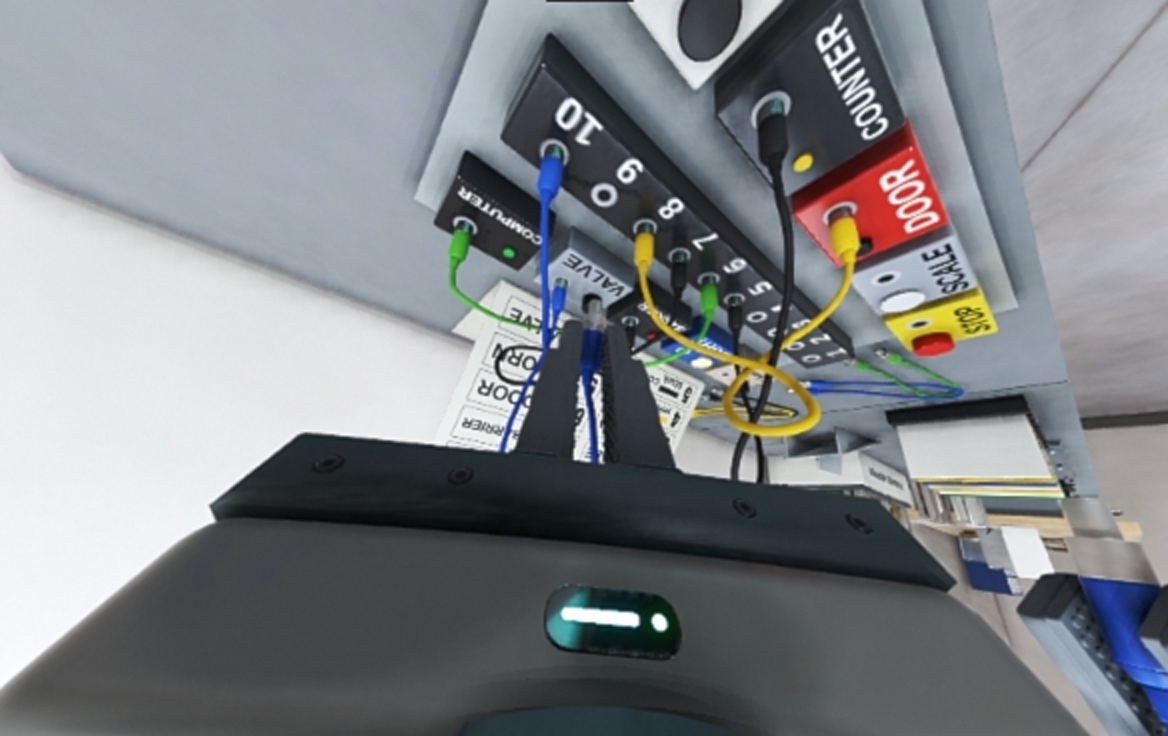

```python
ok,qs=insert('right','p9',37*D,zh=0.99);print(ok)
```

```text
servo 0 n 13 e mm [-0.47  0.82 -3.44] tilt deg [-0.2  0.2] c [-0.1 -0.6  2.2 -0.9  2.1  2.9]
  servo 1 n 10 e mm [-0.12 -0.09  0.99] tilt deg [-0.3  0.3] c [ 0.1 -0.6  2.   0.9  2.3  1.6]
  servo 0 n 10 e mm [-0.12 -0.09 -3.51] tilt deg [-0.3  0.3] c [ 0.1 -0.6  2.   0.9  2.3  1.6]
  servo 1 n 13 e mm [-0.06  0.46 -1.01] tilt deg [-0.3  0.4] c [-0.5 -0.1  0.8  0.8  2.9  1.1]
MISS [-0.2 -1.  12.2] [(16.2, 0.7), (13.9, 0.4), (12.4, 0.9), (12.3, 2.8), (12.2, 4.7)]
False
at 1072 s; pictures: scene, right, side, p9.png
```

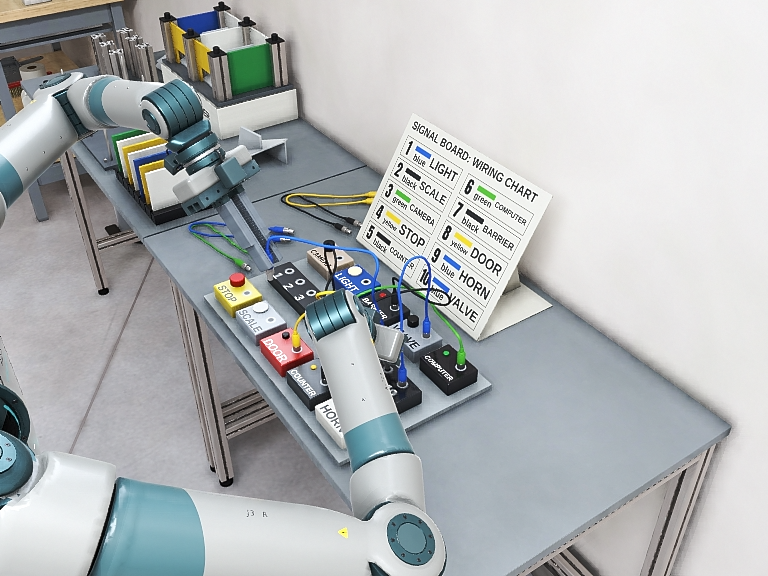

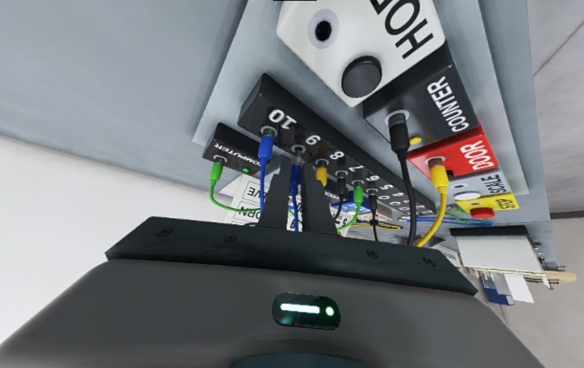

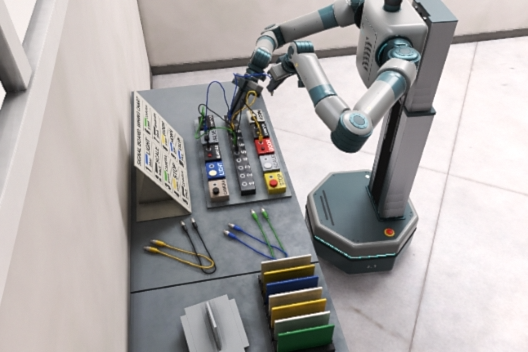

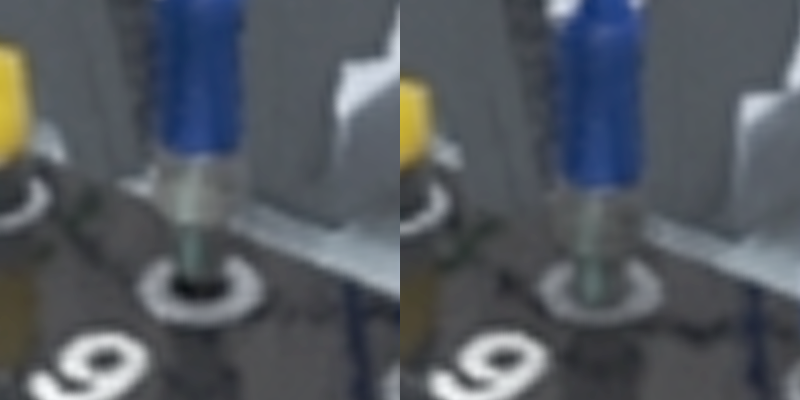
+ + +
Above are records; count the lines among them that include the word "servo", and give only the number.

4